Overblog
Editer la page Suivre ce blog Administration + Créer mon blog
/ / /

Je découvre zao wou ki à 44 ans: mieux vaut tard que jamais...

 

Zao1.jpg

 

Le Maître au travail...par terre, comme dans l'action painting de Jackson Pollock

par terre aussi comme un enfant joue et étale tous ses jouets dans la salle

par terre à genoux, "génuflexion" de celui qui s'incline par respect face à l'instant...

 

Alors bien sûr on parlera des liens entre occident et orient, pour un peintre chinois en France, c'est un premier "passage" obligé. Et il est bien vrai que sa peinture rappelle la caligraphie traditionnelle chinoise, en même temps qu'elle s'inscrit dans l'art abstrait américain/européen.

 

Voyons d'abord ses premières oeuvres, influencées par les plus grands de la première moitié du vingtième siècle que sont Picasso, Matisse, Chagall, Klee...

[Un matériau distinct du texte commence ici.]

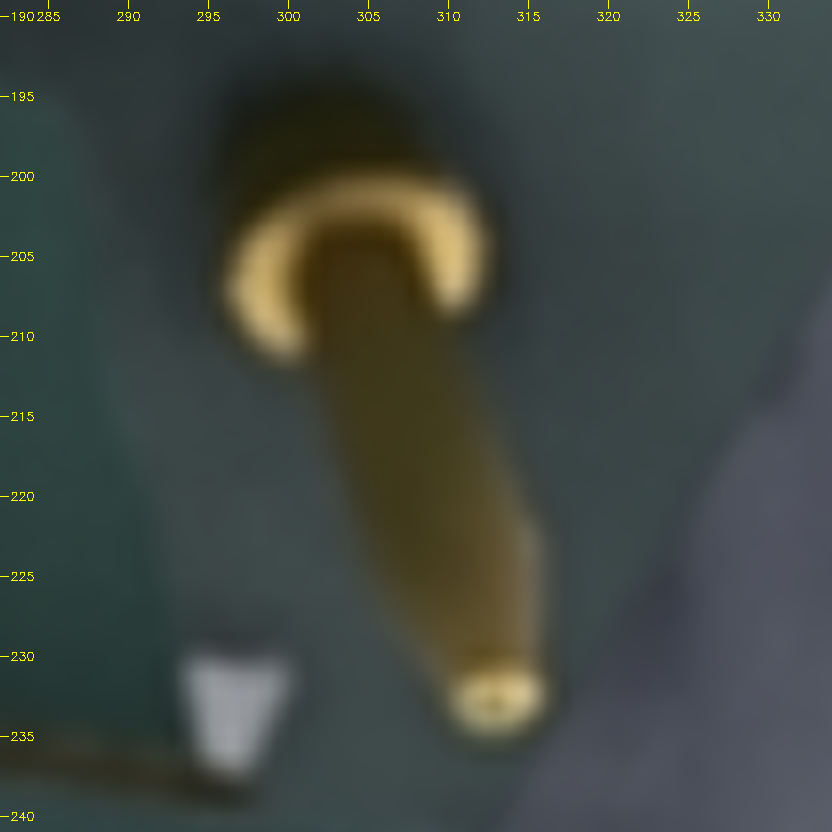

ZaoWouKi_Nusousl-arbre1949.jpg

"Nu sous l'arbre" 1949, rappel de Matisse et Cézanne, non?

 

ZaoWouKi_paysageaux3lunes-1949.jpg

"Paysage au trois lunes" 1949, des échos visibles de Paul Klee...

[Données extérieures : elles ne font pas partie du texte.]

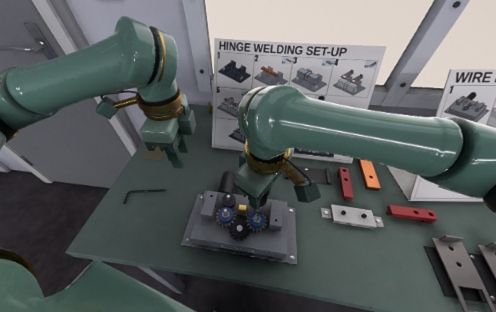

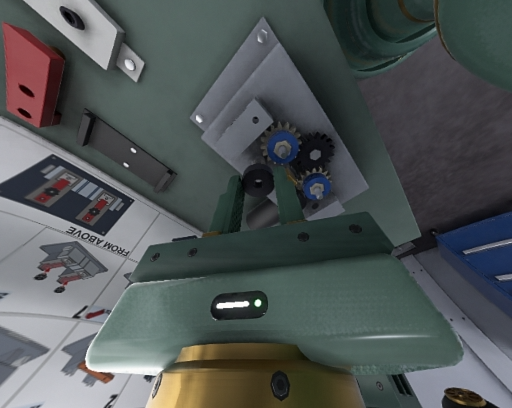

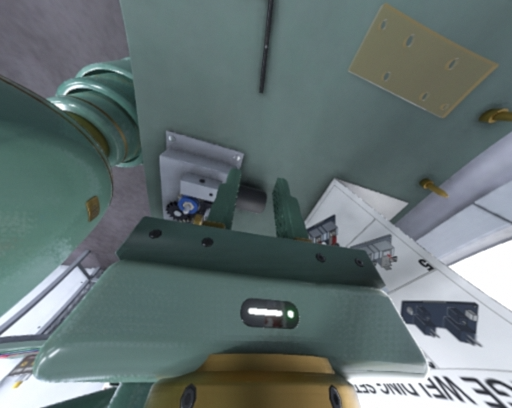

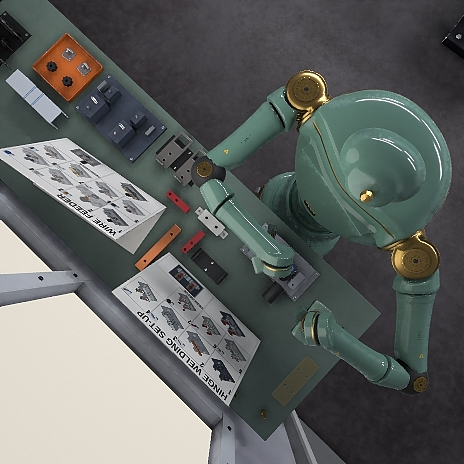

 Tout comme dans "Corrida" de 1953!

ZaoWouKi_corrida1953.jpg

 

Ou bien encore celui-ci, inspiré sans doute du palio de sienne :

ZaoWouKi-Italie1950.jpg

 

 

 

Zao Wou ki est connu pour ces nombreuses fresques abstraites, dont certaines sont dans des tons sombres:

ZaoWouKi_poursuite19551957.jpg

"Poursuite" 1955-1957 fait penser à une atmosphère tourmentée, vision intérieur d'un cosmos en dégradation ou bien en formation, avec des signes ponctuant la toile, à l'image d'idéogrammes asiatiques, à l'image de fractures de la matière  comme on en voit dans les fractales de la physique du chaos (20 ans avant l'apparition de cette nouvelle science alors inconnue...), restituant aussi une impression de saint suaire oriental ayant subi les assauts du temps.

 

L'austérité qui se dégage de certaines toiles n'est pas sans rappeler Soulages et son immense travail sur le noir:

ZaoWouKi_01-03-60.jpg

"01-03-60" où le titre = la date ! ...austérité de l'appellation? ou simplement dépouillement, désir de porter l'attention vers les seules références intérieures et spirituelles que chaque spectateur voudra (ou pourra) bien y mettre?

 

 

ZaoWouKi_21-07-68.jpg

"21-07-68"     là, le noir s'éclaircit, en cette fin de décennie. On pourrait presque s'imaginer devant une estampe millénaire, estompée par le temps, ramenée à la suggestion d'un jardin par les seuls jeux de valeurs.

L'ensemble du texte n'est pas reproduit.